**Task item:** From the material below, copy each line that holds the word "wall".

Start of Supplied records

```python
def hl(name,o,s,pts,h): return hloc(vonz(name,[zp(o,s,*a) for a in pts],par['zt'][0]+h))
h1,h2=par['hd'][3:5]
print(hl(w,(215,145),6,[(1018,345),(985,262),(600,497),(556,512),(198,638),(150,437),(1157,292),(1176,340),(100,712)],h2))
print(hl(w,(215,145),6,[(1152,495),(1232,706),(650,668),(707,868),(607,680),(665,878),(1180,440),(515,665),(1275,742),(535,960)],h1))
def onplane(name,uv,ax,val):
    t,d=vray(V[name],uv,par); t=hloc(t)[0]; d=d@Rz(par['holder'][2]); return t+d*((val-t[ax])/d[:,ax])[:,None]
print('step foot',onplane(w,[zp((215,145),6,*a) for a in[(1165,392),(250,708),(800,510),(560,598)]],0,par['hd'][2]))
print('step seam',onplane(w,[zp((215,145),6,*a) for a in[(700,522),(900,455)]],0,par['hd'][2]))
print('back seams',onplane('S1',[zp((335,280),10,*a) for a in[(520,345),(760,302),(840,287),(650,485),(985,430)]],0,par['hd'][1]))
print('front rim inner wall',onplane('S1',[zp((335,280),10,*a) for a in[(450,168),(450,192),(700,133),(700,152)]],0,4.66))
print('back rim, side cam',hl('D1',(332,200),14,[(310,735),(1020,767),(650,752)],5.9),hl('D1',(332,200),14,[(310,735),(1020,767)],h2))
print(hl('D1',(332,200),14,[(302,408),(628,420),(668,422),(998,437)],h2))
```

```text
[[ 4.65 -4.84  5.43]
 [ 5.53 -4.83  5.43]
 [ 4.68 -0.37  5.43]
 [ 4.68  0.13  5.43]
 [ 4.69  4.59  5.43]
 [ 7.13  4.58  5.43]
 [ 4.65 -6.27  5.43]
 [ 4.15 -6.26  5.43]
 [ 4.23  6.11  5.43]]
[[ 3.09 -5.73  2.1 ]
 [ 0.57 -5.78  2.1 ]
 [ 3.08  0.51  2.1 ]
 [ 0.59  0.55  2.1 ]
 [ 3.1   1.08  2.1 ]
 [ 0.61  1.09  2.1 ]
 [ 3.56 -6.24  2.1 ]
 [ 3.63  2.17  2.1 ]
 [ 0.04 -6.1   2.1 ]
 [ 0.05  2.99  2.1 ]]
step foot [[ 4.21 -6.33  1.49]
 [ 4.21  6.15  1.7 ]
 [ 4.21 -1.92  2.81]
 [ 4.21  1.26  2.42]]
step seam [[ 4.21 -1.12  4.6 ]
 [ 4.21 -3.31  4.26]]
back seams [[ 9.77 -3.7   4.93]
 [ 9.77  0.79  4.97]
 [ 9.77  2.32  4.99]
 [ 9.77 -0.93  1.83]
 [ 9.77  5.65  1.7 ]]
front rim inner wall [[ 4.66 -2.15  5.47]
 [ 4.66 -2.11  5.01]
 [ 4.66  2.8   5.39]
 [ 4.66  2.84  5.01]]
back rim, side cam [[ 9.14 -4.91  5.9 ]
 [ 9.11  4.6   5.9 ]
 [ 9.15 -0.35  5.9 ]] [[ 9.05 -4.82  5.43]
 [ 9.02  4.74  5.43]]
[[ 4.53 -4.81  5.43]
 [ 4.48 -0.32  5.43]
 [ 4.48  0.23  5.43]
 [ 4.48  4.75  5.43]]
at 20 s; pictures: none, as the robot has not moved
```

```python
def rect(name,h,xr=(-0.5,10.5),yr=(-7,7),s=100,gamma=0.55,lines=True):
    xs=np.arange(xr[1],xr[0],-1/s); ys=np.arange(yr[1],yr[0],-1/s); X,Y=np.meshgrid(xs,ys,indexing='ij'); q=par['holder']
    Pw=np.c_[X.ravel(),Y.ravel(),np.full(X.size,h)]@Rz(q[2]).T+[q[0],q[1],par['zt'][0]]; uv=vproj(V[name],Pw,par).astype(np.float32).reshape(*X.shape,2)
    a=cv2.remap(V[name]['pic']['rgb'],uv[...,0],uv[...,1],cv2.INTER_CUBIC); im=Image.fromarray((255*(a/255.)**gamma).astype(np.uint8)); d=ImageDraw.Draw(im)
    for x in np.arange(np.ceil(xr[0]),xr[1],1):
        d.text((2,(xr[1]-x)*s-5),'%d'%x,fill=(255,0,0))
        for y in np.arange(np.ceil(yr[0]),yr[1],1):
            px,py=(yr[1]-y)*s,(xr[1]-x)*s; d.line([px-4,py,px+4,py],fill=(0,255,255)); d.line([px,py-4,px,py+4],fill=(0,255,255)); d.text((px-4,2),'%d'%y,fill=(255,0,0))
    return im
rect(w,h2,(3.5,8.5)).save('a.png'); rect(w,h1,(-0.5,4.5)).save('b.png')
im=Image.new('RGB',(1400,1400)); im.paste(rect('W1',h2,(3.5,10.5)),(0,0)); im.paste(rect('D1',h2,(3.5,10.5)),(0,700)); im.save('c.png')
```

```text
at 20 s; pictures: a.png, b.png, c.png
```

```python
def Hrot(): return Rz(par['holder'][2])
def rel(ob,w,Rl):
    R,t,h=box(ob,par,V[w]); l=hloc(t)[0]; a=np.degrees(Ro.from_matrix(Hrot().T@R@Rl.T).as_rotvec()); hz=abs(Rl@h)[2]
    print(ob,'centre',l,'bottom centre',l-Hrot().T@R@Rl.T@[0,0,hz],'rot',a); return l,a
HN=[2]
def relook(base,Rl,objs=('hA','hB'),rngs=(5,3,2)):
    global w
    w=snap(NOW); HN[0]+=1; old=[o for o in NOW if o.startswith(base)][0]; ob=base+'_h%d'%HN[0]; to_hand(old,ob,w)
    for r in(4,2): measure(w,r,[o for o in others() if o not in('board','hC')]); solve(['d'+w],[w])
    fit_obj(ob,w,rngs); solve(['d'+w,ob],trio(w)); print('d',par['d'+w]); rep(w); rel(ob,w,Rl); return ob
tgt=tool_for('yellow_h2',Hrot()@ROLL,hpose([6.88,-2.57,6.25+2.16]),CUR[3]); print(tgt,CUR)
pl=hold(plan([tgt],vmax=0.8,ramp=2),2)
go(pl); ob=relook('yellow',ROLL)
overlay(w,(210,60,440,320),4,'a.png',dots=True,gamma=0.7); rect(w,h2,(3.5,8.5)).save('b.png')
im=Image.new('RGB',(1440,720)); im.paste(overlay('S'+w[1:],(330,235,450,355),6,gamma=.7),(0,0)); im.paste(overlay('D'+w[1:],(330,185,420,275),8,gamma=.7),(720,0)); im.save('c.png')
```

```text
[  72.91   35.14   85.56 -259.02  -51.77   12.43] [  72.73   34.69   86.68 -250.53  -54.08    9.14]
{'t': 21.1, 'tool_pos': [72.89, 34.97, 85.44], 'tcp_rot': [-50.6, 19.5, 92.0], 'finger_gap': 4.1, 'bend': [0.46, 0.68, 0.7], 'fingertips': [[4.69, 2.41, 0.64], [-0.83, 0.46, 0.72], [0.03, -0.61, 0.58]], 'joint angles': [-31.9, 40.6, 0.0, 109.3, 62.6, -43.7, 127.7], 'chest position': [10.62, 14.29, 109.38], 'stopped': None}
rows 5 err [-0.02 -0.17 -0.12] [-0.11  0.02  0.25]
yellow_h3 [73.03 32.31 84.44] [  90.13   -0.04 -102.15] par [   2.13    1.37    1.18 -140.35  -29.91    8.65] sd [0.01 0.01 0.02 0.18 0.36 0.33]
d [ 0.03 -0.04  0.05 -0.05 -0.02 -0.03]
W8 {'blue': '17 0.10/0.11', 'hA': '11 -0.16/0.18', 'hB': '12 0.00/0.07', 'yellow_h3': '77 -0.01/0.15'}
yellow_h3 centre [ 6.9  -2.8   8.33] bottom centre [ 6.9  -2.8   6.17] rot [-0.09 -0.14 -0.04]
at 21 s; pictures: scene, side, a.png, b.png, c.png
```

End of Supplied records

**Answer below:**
print('front rim inner wall',onplane('S1',[zp((335,280),10,*a) for a in[(450,168),(450,192),(700,133),(700,152)]],0,4.66))
front rim inner wall [[ 4.66 -2.15  5.47]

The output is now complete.